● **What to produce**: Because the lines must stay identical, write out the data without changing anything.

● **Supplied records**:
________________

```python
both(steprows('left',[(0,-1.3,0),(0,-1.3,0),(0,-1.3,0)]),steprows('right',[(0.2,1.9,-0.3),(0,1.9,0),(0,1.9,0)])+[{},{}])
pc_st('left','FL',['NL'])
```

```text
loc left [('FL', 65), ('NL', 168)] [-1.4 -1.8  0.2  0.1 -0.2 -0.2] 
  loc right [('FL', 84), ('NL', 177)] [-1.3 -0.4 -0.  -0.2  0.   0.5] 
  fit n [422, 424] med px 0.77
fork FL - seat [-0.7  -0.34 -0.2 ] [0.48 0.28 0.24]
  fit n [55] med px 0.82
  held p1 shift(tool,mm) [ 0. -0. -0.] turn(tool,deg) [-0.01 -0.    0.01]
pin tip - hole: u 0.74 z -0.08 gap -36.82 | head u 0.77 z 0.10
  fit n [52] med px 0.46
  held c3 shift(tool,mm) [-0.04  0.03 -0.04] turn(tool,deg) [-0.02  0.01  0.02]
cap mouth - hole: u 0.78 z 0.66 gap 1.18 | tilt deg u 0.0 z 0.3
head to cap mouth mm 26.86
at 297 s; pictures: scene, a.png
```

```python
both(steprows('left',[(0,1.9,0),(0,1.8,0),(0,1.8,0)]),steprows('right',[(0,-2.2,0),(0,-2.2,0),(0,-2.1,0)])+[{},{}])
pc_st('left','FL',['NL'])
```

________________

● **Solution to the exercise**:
```python
both(steprows('left',[(0,-1.3,0),(0,-1.3,0),(0,-1.3,0)]),steprows('right',[(0.2,1.9,-0.3),(0,1.9,0),(0,1.9,0)])+[{},{}])
pc_st('left','FL',['NL'])
```

```text
loc left [('FL', 65), ('NL', 168)] [-1.4 -1.8  0.2  0.1 -0.2 -0.2] 
  loc right [('FL', 84), ('NL', 177)] [-1.3 -0.4 -0.  -0.2  0.   0.5] 
  fit n [422, 424] med px 0.77
fork FL - seat [-0.7  -0.34 -0.2 ] [0.48 0.28 0.24]
  fit n [55] med px 0.82
  held p1 shift(tool,mm) [ 0. -0. -0.] turn(tool,deg) [-0.01 -0.    0.01]
pin tip - hole: u 0.74 z -0.08 gap -36.82 | head u 0.77 z 0.10
  fit n [52] med px 0.46
  held c3 shift(tool,mm) [-0.04  0.03 -0.04] turn(tool,deg) [-0.02  0.01  0.02]
cap mouth - hole: u 0.78 z 0.66 gap 1.18 | tilt deg u 0.0 z 0.3
head to cap mouth mm 26.86
at 297 s; pictures: scene, a.png
```

```python
both(steprows('left',[(0,1.9,0),(0,1.8,0),(0,1.8,0)]),steprows('right',[(0,-2.2,0),(0,-2.2,0),(0,-2.1,0)])+[{},{}])
pc_st('left','FL',['NL'])
```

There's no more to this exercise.